Verso la fine del mio viaggio ho fatto un’escursione a un’altra serie di rovine giapponesi. I pezzi di artiglieria arrugginiti, immersi nella giungla baciata dal sole, ficcavano le loro lunghe canne come colli attraverso il fogliame, suggerendo una grazia dinosauriana. Potrei quasi essere entrato in una terra del tempo perduto. Pohnpei può essere un mondo in via di estinzione, ma era riuscito a evocare un mondo estinto. Per momenti come questi vale la pena attraversare il mondo.

Un’aggiunta sulla questione della dieta di Pohnpei. Durante il mio volo di ritorno, ero seduto accanto a un uomo che aveva ordinato un pasto vegetariano che non sembrava piacergli. Spingeva il cibo qua e là con la forchetta. “Ho un problema”, ha confessato. “Sono un vegetariano a cui non piacciono molto le verdure.”

“E come hai trovato il cibo a Pohnpei? Gli chiesi.

Si illuminò. “Non poteva essere migliore.”

I sub troveranno l’atollo Ant, otto miglia al largo di Pohnpei, il posto migliore per avvistare barracuda e squali. Porta un binocolo per vedere gli uccelli marini come i noddies marroni e i boobies dalle zampe rosse. Dopo una giornata di attività, pulitevi con il sapone all’olio di cocco confezionato in cestini di pandano, disponibile da Ponape Coconut Products (691/320-2766, fax 691/320-5716). Per ulteriori informazioni, controllare www.microstate.net/pohnpei.

Hotels

The Village Cinque miglia a est di Kolonia; 691/320-2797, fax 691/320-3797; doppie da $90. Il preferito dell’autore. Venti bungalow dal tetto di paglia e una piccola spiaggia di sabbia bianca.
South Park Hotel Kolonia; 691/320-2255, fax 691/320-2600; doppie $85. Le 12 camere della nuova ala hanno verande con vista sulle scogliere del monte Sokehs.
Joy Hotel Kolonia; 691/320-2447, fax 691/320-2478; doppie da $90. Le sue 10 camere moderne hanno l’aria condizionata, il ristorante serve cibo giapponese, e gli esperti possono organizzare gite subacquee e tour in barca.

Ristoranti

Tattooed Irishman 691/320-2797; cena per due $45. Il ristorante all’aperto dell’hotel Village. Incontratevi per un drink al tramonto e rimanete per un mahimahi amandine.
Namiki Restaurant Main St., Kolonia; 691/320-2403; pranzo per due $6. Cibo tradizionale pohnpeiano e filippino da asporto a buoni prezzi. Prova la radice di tapioca bollita in salsa di cocco.
Sei Restaurant Kolonia; 691/320-4266; cena per due $17, senza carte di credito.

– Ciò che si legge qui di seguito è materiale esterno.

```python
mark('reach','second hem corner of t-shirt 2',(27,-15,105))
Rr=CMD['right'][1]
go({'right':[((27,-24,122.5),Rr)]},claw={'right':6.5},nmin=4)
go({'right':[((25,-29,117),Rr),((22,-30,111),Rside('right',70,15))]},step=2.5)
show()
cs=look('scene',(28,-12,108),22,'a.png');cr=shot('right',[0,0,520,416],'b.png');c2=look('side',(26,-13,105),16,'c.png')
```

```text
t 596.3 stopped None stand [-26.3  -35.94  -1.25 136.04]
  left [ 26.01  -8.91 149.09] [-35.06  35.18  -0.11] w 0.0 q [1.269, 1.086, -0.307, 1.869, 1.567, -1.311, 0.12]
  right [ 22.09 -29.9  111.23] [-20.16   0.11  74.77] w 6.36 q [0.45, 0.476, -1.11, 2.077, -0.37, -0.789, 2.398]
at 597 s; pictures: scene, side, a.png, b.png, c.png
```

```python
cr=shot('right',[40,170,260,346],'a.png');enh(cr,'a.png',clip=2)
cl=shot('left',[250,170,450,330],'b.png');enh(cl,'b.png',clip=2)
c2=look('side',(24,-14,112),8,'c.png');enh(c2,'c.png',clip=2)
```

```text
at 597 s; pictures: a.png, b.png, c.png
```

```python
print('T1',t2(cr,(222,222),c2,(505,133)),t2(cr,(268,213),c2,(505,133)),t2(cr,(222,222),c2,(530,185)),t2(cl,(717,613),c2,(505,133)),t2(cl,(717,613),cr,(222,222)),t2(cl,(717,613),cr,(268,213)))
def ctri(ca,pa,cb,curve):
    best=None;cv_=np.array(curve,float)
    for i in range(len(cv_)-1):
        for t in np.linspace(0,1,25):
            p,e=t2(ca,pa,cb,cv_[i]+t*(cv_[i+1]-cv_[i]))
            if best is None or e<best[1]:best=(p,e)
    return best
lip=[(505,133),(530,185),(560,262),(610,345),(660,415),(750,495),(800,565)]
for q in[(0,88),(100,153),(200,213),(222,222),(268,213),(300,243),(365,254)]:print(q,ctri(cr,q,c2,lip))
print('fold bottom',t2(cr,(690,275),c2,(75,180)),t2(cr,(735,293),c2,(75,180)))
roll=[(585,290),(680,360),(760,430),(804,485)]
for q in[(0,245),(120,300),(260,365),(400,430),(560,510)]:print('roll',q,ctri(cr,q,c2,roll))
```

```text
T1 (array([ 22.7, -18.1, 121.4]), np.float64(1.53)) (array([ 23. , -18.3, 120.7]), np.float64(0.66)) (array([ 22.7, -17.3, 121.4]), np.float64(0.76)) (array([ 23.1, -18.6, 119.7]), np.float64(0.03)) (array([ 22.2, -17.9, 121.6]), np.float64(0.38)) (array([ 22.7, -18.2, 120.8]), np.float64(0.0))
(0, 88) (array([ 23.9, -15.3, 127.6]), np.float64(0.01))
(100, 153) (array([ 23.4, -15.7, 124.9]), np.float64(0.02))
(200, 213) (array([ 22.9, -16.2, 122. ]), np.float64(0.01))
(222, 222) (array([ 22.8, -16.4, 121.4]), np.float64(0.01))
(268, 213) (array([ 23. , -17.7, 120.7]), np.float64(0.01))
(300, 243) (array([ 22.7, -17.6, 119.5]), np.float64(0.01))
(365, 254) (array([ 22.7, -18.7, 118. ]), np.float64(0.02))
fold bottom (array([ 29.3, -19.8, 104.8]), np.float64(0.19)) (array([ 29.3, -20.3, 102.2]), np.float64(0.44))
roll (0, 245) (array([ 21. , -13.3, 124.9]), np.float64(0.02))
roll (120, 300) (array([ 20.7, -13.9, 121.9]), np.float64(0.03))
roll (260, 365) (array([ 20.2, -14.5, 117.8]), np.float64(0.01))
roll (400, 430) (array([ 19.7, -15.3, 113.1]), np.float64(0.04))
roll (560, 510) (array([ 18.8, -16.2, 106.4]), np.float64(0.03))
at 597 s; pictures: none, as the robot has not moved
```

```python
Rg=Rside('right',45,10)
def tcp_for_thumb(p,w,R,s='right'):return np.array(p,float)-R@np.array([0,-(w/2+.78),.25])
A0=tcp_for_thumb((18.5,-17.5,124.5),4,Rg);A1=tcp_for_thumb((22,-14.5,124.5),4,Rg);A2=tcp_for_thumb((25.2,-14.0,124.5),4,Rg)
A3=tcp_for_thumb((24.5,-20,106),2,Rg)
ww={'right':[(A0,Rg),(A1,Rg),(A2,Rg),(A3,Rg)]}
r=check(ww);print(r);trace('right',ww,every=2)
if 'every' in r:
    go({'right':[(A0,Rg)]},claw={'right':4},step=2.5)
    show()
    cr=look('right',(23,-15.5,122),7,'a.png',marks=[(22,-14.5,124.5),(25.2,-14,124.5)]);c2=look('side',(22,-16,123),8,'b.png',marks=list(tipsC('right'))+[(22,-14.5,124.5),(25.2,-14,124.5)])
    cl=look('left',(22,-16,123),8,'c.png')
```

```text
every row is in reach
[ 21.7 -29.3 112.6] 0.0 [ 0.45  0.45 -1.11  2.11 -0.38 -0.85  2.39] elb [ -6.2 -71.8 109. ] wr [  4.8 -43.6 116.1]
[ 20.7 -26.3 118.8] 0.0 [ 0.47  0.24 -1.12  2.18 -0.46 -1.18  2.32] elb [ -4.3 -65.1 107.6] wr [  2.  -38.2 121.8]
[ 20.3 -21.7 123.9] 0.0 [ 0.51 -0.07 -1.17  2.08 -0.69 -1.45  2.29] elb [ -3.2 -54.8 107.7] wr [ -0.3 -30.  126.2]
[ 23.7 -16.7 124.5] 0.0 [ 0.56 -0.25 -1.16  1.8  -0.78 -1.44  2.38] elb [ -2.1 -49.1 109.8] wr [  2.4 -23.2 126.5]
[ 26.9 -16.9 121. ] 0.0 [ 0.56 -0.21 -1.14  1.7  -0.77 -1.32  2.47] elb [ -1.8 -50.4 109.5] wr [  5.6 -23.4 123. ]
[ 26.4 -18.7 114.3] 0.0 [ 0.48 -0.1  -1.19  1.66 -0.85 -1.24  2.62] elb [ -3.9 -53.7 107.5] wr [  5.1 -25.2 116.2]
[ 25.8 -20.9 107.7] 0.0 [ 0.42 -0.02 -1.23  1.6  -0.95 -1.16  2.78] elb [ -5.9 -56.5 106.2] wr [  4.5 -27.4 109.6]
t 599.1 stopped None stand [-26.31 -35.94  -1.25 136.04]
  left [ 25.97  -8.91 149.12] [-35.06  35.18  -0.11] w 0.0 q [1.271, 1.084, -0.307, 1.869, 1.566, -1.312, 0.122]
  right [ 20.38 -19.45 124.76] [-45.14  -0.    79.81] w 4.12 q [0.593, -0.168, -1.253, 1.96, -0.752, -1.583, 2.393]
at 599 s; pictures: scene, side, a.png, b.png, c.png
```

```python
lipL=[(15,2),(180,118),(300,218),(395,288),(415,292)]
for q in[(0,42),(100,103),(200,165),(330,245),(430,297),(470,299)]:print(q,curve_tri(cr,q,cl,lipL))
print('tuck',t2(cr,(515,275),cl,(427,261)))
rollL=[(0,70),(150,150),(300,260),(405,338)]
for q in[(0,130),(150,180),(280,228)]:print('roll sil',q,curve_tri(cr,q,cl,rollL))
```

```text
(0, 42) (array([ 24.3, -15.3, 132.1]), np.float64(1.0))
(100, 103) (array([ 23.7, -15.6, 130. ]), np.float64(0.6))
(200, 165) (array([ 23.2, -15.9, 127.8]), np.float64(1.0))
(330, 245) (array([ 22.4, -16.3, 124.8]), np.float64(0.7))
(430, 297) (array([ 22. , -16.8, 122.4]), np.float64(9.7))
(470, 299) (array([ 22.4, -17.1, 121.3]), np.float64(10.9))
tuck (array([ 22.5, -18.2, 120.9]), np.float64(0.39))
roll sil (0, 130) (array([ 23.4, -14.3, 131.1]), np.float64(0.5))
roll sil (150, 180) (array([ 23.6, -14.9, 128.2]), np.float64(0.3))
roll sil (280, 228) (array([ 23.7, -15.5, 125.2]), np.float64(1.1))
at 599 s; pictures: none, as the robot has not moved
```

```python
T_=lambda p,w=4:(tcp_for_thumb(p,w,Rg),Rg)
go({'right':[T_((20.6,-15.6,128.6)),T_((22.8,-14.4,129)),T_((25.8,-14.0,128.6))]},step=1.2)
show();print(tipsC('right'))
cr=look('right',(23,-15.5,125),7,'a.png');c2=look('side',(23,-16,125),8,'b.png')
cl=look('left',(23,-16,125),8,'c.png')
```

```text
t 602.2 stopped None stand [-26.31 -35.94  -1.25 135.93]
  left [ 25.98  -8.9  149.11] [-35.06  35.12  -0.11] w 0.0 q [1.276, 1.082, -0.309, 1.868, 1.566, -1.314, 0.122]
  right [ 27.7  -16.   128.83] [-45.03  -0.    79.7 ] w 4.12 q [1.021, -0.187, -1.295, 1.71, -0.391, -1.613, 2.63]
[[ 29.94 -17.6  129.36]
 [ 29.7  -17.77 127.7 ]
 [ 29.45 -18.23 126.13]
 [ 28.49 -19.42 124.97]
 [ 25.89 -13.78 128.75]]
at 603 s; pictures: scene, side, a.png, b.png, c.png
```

Un posto arioso, con pannelli di legno, per verdure, carne e pesce, tutto preparato in stile teppanyaki (fritto alla fiamma al tavolo).
PCR Hotel Restaurant & Bar Nett; 691/320-4982; cena per due $30. Non vincolato dal regionalismo: i piatti vanno dal sushi agli spaghetti napoletani con polpo e peperoni verdi.

Outfitters

Micro Tours Kolonia; 691/320-2888. Il proprietario Willy Kostka e sua madre americana e suo padre pohnpeiano vi porteranno a fare un picnic giapponese alle rovine di Nan Madol, a pescare mahimahi oltre la barriera corallina, o a fare un giro completo dell’isola su una barca Yamaha di 23 piedi.
Iet Ehu Tours Kolonia; 691/320-2959. Questa compagnia – il nome significa “ecco uno” – è gestita dal pohnpeiano Emensio Eperiam e da sua nipote, Anna Santos. Sono amichevoli e flessibili, e organizzeranno praticamente qualsiasi attività all’aperto.